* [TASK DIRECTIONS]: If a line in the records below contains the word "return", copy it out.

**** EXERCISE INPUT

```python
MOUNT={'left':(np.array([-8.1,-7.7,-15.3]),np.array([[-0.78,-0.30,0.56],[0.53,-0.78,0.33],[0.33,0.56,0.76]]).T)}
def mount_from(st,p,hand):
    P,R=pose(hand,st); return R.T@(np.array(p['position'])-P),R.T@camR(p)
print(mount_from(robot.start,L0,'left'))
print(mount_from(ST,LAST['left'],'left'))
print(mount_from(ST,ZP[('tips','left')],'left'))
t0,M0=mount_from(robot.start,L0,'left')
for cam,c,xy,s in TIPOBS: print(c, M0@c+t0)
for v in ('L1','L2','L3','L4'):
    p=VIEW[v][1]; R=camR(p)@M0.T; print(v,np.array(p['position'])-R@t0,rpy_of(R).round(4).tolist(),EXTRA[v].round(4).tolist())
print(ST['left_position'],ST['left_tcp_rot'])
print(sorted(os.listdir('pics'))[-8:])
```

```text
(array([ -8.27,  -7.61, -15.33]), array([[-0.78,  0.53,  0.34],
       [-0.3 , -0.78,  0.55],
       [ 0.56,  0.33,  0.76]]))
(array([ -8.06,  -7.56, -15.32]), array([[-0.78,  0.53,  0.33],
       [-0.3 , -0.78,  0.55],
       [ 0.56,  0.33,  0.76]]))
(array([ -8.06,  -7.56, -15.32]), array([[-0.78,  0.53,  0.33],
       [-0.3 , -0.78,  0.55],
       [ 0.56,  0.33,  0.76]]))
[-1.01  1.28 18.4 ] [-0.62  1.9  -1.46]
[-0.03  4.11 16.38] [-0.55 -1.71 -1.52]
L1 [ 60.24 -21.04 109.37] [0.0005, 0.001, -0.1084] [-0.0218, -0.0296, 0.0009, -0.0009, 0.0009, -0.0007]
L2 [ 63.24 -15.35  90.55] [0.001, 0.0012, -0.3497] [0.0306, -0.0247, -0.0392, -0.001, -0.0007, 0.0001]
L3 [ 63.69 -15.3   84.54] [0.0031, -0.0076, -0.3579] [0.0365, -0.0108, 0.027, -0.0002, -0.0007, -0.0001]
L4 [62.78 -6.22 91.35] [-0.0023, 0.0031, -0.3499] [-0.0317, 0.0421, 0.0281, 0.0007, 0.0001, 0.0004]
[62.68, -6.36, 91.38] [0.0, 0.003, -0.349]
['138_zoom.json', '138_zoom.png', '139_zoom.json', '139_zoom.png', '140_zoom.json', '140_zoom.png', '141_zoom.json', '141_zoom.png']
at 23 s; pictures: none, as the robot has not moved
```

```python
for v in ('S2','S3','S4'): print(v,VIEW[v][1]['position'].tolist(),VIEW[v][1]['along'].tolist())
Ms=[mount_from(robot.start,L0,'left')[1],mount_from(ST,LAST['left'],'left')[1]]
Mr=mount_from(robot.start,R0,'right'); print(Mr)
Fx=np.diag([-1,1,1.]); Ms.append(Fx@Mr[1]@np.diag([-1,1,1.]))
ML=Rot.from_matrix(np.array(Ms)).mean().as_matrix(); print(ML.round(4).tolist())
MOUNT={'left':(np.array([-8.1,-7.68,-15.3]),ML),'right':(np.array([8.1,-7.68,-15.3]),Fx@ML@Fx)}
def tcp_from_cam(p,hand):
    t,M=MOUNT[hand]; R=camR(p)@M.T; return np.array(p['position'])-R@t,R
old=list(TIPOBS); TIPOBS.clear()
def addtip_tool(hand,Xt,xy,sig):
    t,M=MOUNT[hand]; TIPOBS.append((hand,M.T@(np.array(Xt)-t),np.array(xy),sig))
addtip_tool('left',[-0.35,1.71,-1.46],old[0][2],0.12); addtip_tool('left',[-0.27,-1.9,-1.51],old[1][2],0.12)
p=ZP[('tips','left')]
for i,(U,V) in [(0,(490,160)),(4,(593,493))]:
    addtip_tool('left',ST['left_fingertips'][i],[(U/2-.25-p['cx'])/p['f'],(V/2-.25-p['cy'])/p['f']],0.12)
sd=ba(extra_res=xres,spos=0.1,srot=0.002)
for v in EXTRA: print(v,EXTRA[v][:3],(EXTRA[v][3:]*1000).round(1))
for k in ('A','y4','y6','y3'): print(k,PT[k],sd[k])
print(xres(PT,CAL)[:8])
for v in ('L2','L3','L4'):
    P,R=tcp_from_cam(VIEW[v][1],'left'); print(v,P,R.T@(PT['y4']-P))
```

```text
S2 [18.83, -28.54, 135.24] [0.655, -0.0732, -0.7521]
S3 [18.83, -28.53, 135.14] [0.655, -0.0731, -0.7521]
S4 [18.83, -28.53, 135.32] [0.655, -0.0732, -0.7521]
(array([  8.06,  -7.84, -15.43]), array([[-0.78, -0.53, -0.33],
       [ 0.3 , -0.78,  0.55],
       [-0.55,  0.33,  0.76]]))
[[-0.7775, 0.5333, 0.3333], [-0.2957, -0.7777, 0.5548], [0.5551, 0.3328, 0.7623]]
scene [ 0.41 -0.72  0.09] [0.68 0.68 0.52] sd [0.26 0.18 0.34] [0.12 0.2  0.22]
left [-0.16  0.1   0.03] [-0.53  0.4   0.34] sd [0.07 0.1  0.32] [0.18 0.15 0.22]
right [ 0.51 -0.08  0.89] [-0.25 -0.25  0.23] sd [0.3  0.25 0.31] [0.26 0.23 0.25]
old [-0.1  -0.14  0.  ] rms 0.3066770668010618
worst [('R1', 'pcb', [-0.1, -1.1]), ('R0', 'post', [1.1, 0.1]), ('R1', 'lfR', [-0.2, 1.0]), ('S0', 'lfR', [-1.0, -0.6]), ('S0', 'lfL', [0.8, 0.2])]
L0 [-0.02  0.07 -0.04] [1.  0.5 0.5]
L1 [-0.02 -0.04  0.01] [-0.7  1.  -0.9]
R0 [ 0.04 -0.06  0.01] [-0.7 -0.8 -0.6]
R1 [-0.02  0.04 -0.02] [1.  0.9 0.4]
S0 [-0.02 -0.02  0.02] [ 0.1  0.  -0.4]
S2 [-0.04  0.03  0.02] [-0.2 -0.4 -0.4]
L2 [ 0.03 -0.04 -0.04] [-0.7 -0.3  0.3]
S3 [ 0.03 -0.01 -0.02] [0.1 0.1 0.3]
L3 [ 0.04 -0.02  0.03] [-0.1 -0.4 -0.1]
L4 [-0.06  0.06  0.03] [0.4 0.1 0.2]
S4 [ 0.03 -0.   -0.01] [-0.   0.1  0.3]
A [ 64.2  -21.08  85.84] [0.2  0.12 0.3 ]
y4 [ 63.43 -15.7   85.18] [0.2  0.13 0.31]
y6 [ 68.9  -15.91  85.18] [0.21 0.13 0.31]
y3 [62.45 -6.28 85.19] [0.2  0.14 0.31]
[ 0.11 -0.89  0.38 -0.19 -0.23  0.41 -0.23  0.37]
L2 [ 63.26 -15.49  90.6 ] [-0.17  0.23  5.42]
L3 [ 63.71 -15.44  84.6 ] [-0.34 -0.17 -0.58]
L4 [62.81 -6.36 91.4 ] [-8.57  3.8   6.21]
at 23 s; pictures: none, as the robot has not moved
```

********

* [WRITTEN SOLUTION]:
    P,R=pose(hand,st); return R.T@(np.array(p['position'])-P),R.T@camR(p)
    t,M=MOUNT[hand]; R=camR(p)@M.T; return np.array(p['position'])-R@t,R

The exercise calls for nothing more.